Toutes nos patientes et la communauté au sens large étaient très heureuses de compter sur notre aile de maternité qui fournissait des soins gratuitement, d’autant plus que les hôpitaux publics facturent une certaine somme d’argent pour leurs services. Je suis attristée de voir comment la pauvreté, le manque d’un bon système de santé, le manque de ressources, l’insécurité et la pandémie de COVID-19 limitent les possibilités pour les gens de recevoir des soins de santé appropriés. Les centres de santé de Kaboul fonctionnent déjà à capacité réduite, car certains de leurs employés sont infectés par la COVID-19.

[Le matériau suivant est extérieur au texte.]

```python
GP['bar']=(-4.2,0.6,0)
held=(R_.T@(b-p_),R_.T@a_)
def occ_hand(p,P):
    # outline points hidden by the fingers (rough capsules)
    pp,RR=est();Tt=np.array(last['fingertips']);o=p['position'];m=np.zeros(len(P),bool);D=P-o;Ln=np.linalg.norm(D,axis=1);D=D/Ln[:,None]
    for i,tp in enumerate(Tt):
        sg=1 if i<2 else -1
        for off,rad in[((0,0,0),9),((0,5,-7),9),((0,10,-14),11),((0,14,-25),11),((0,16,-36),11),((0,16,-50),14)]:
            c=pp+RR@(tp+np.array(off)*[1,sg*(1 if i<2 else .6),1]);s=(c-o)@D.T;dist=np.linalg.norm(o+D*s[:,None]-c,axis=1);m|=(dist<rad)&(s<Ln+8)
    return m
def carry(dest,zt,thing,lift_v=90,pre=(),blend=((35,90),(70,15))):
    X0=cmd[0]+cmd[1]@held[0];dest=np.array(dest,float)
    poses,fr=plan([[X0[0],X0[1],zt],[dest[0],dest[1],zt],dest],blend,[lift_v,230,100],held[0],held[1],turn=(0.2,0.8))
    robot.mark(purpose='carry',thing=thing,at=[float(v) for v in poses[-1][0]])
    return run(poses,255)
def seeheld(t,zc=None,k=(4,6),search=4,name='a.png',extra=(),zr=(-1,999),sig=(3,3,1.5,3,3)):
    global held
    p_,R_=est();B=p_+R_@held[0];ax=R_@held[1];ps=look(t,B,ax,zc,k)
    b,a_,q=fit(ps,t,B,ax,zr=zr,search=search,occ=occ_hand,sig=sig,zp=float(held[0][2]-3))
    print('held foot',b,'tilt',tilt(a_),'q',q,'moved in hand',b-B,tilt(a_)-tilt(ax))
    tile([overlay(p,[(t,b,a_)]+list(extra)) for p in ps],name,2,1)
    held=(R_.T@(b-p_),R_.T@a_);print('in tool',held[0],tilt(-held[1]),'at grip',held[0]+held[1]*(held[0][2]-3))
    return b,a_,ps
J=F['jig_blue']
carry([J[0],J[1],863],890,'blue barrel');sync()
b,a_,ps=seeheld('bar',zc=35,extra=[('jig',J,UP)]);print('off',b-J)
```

Je suis blessée, ma vie a changé, mais je suis toujours déterminée à continuer mon travail. Je sais que mon peuple a besoin de nous, et je sais que je pourrai me remettre sur pied avec le soutien de MSF. Je ne peux pas oublier toutes ces patientes qui ont besoin d’assistance et d’un bon niveau de soins. Je veux également honorer toutes ces patientes qui sont devenues nos amies et qui prient pour moi. Je ne veux pas les décevoir, surtout maintenant, alors que beaucoup souffrent également des conséquences de la pandémie de COVID-19.

Je vois notre peuple souffrir de plus grands obstacles, dans une situation qui est déjà critique – et le besoin de services de santé n’a jamais été aussi grand.